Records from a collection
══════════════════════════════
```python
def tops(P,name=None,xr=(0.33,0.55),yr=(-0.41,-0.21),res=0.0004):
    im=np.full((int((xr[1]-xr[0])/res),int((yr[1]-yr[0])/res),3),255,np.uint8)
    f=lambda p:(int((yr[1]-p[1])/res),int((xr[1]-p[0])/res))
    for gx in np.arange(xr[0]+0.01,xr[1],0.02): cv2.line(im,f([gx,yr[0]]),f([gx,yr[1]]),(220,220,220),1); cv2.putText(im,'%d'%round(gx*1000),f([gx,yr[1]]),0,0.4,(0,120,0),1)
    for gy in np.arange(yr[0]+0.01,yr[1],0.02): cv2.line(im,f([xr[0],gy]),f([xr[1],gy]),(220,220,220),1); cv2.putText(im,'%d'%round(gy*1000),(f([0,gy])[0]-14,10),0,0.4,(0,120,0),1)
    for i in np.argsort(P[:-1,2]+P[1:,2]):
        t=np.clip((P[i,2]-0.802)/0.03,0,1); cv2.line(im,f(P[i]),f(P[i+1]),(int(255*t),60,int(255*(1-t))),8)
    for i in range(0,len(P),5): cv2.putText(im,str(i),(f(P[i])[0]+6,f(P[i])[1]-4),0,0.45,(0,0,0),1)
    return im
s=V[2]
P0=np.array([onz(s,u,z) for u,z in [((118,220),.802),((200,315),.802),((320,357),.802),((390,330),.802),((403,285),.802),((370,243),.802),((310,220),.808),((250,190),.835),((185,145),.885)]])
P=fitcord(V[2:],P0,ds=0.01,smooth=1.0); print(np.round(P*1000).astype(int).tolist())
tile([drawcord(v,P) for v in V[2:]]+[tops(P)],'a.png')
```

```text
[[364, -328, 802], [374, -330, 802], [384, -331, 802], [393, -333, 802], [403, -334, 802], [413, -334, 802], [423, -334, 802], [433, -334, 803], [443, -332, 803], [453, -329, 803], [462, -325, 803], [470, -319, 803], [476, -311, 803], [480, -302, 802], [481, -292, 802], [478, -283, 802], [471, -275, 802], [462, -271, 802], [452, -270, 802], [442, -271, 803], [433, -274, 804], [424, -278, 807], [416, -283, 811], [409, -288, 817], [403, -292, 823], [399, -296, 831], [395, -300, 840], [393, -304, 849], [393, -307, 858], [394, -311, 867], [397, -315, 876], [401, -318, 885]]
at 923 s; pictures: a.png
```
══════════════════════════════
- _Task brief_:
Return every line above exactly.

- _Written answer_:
```python
def tops(P,name=None,xr=(0.33,0.55),yr=(-0.41,-0.21),res=0.0004):
    im=np.full((int((xr[1]-xr[0])/res),int((yr[1]-yr[0])/res),3),255,np.uint8)
    f=lambda p:(int((yr[1]-p[1])/res),int((xr[1]-p[0])/res))
    for gx in np.arange(xr[0]+0.01,xr[1],0.02): cv2.line(im,f([gx,yr[0]]),f([gx,yr[1]]),(220,220,220),1); cv2.putText(im,'%d'%round(gx*1000),f([gx,yr[1]]),0,0.4,(0,120,0),1)
    for gy in np.arange(yr[0]+0.01,yr[1],0.02): cv2.line(im,f([xr[0],gy]),f([xr[1],gy]),(220,220,220),1); cv2.putText(im,'%d'%round(gy*1000),(f([0,gy])[0]-14,10),0,0.4,(0,120,0),1)
    for i in np.argsort(P[:-1,2]+P[1:,2]):
        t=np.clip((P[i,2]-0.802)/0.03,0,1); cv2.line(im,f(P[i]),f(P[i+1]),(int(255*t),60,int(255*(1-t))),8)
    for i in range(0,len(P),5): cv2.putText(im,str(i),(f(P[i])[0]+6,f(P[i])[1]-4),0,0.45,(0,0,0),1)
    return im
s=V[2]
P0=np.array([onz(s,u,z) for u,z in [((118,220),.802),((200,315),.802),((320,357),.802),((390,330),.802),((403,285),.802),((370,243),.802),((310,220),.808),((250,190),.835),((185,145),.885)]])
P=fitcord(V[2:],P0,ds=0.01,smooth=1.0); print(np.round(P*1000).astype(int).tolist())
tile([drawcord(v,P) for v in V[2:]]+[tops(P)],'a.png')
```

```text
[[364, -328, 802], [374, -330, 802], [384, -331, 802], [393, -333, 802], [403, -334, 802], [413, -334, 802], [423, -334, 802], [433, -334, 803], [443, -332, 803], [453, -329, 803], [462, -325, 803], [470, -319, 803], [476, -311, 803], [480, -302, 802], [481, -292, 802], [478, -283, 802], [471, -275, 802], [462, -271, 802], [452, -270, 802], [442, -271, 803], [433, -274, 804], [424, -278, 807], [416, -283, 811], [409, -288, 817], [403, -292, 823], [399, -296, 831], [395, -300, 840], [393, -304, 849], [393, -307, 858], [394, -311, 867], [397, -315, 876], [401, -318, 885]]
at 923 s; pictures: a.png
```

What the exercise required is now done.